A solution to this assignment is due by 11:59pm on Monday, May 7. You may work in a partnership of two students. Submit one solution per partnership, and include both your names in all files you submit. Your solution directory, named proj3, will include all the .java files relating to your solution plus a file named README whose contents are described below. Detailed design, and the coding and testing of your solution to this assignment should be your own work or that of your partner.

Background

Those of you who spend much time in toy stores may be familiar with "sliding-block" puzzles. They consist of a number of rectangular blocks in a tray; the problem is to slide the pieces without lifting any out of the tray, until achieving a certain configuration. An example (from Winning Ways, E.R. Berlekamp et al., Academic Press, 1982) is shown in Figure 1.

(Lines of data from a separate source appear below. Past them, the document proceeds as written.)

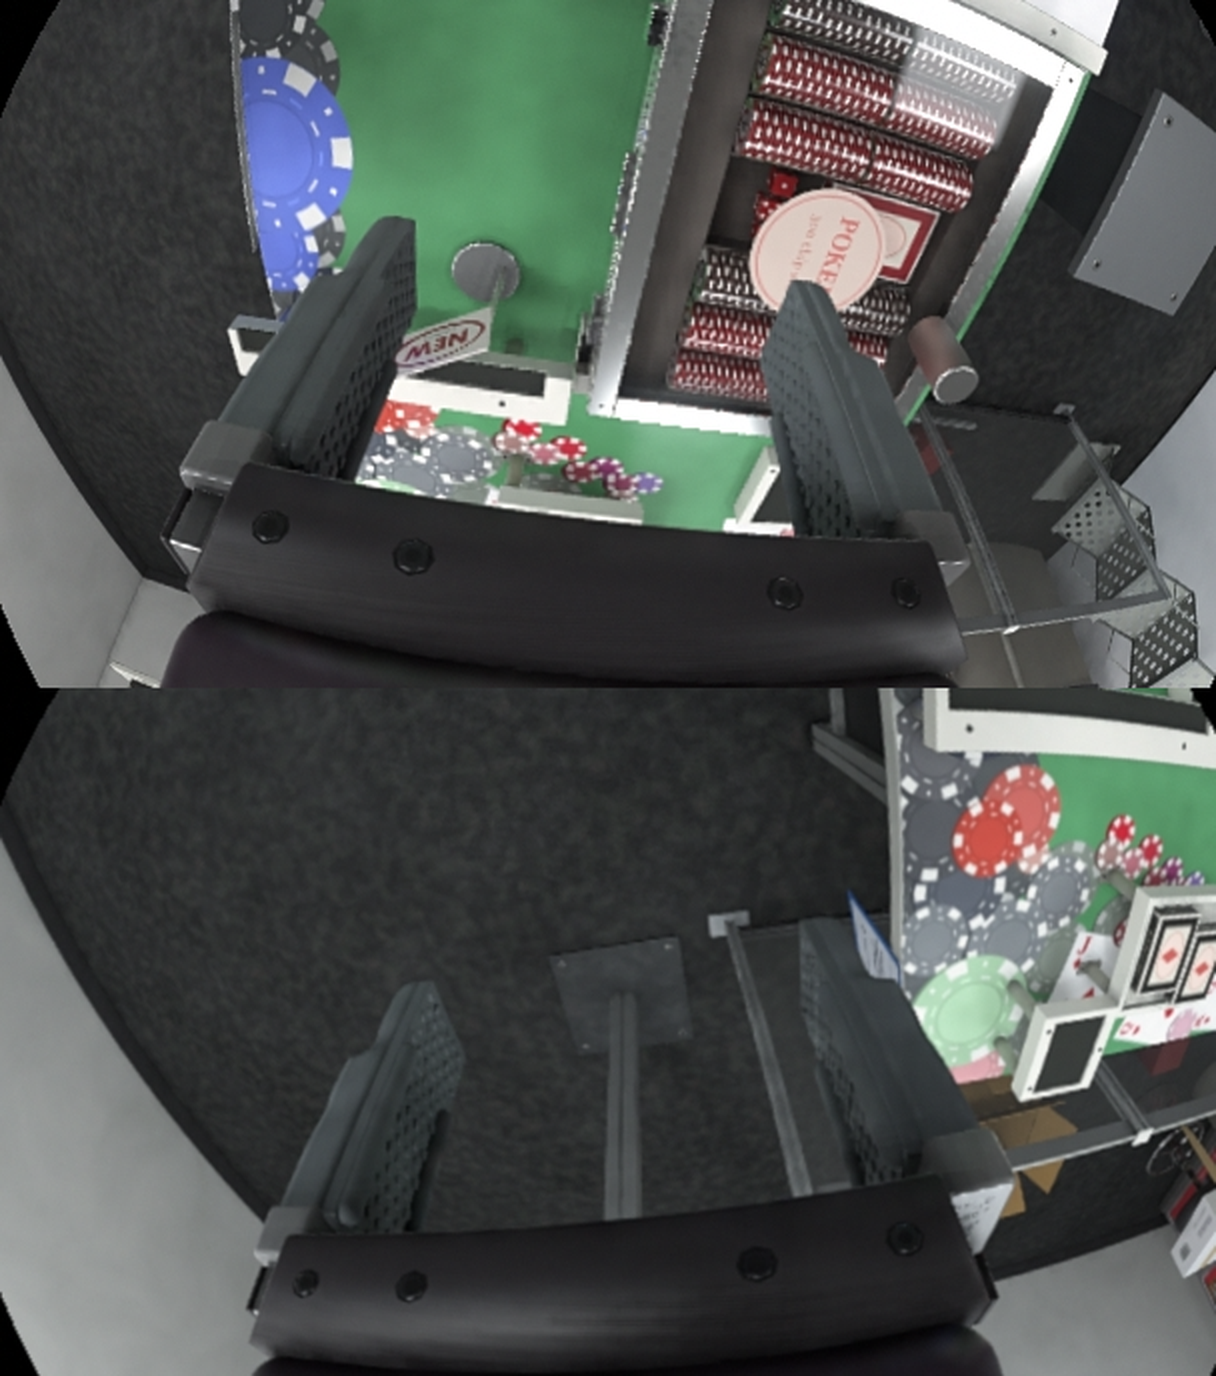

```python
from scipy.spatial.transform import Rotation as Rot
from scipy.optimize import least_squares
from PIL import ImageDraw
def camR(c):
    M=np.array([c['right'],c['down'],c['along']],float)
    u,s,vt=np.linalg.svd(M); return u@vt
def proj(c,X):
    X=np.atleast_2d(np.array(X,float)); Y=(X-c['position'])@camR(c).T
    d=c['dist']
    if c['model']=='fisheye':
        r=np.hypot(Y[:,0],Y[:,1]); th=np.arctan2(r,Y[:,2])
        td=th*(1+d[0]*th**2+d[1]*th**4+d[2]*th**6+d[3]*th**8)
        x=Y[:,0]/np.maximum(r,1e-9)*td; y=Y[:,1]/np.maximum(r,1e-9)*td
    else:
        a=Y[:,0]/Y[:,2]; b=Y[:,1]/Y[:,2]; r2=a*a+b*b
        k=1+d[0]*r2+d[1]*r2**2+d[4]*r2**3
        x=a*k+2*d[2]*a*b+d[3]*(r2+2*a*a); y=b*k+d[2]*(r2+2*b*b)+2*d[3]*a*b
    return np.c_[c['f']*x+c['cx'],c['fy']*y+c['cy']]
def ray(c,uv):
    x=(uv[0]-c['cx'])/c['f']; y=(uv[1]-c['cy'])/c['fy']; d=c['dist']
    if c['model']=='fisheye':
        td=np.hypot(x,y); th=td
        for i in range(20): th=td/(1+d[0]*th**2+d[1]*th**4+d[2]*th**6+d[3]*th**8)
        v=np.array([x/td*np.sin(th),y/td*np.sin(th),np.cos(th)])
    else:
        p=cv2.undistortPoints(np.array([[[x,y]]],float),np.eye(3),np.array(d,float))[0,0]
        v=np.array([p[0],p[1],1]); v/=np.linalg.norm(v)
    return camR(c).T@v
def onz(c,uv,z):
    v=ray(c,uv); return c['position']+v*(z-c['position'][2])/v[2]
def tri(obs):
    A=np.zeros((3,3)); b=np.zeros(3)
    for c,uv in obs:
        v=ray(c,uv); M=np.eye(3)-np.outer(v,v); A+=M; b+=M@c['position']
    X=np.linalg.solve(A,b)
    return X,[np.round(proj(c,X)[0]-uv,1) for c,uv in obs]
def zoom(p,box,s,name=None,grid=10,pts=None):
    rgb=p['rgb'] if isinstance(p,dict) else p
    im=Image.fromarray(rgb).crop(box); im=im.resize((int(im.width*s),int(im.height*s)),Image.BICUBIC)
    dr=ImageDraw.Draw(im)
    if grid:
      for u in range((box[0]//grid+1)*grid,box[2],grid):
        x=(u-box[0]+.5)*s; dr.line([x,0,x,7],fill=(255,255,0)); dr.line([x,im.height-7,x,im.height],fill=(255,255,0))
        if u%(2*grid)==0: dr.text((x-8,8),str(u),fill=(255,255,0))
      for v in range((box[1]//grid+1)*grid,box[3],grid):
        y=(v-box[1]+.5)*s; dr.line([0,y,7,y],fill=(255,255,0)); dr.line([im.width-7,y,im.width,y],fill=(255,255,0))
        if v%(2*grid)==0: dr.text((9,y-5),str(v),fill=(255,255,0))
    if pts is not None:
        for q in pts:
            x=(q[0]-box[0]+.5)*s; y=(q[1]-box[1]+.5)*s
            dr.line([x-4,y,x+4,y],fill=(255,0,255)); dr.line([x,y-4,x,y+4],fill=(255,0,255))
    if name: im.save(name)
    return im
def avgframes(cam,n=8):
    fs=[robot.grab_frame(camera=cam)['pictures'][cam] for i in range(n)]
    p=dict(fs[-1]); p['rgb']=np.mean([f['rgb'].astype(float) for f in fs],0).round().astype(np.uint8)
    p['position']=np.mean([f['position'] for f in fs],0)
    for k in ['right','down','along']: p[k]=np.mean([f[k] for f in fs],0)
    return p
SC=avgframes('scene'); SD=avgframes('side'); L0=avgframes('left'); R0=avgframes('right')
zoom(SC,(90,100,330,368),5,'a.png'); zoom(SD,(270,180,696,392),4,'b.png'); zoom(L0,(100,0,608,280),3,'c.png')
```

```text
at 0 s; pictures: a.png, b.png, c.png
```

    sliding block puzzle 1

"Virtual" versions of these puzzles are available on the Web, for example, here.

Problem

Write a program named Solver.java that produces a solution to a sliding-block puzzle (if a solution exists) in as little execution time as possible. Your program need not produce the shortest possible sequence of moves. Input to your program will come from the command line and from files named there:

Thus your program would be run with the UNIX command

    java Solver [-oinfo] initialConfigFile goalConfigFile

where the -o argument is optional, info is the debugging information you supply, and initialConfigFile and goalConfigFile name the files containing the initial block configuration and the goal configuration respectively. You may also supply these arguments to Eclipse.

A solution to the puzzle will represent a sequence of position changes of blocks that, when starting with the specified initial configuration, ends up with blocks in the positions specified in the goal. The only legal moves are those that slide a block horizontally or vertically—not both—into adjacent empty space. Blocks may only be moved an integer number of spaces, and either the row or the column will be the same in the start position as in the end position for each move. (It's not legal to rotate the tray of blocks.)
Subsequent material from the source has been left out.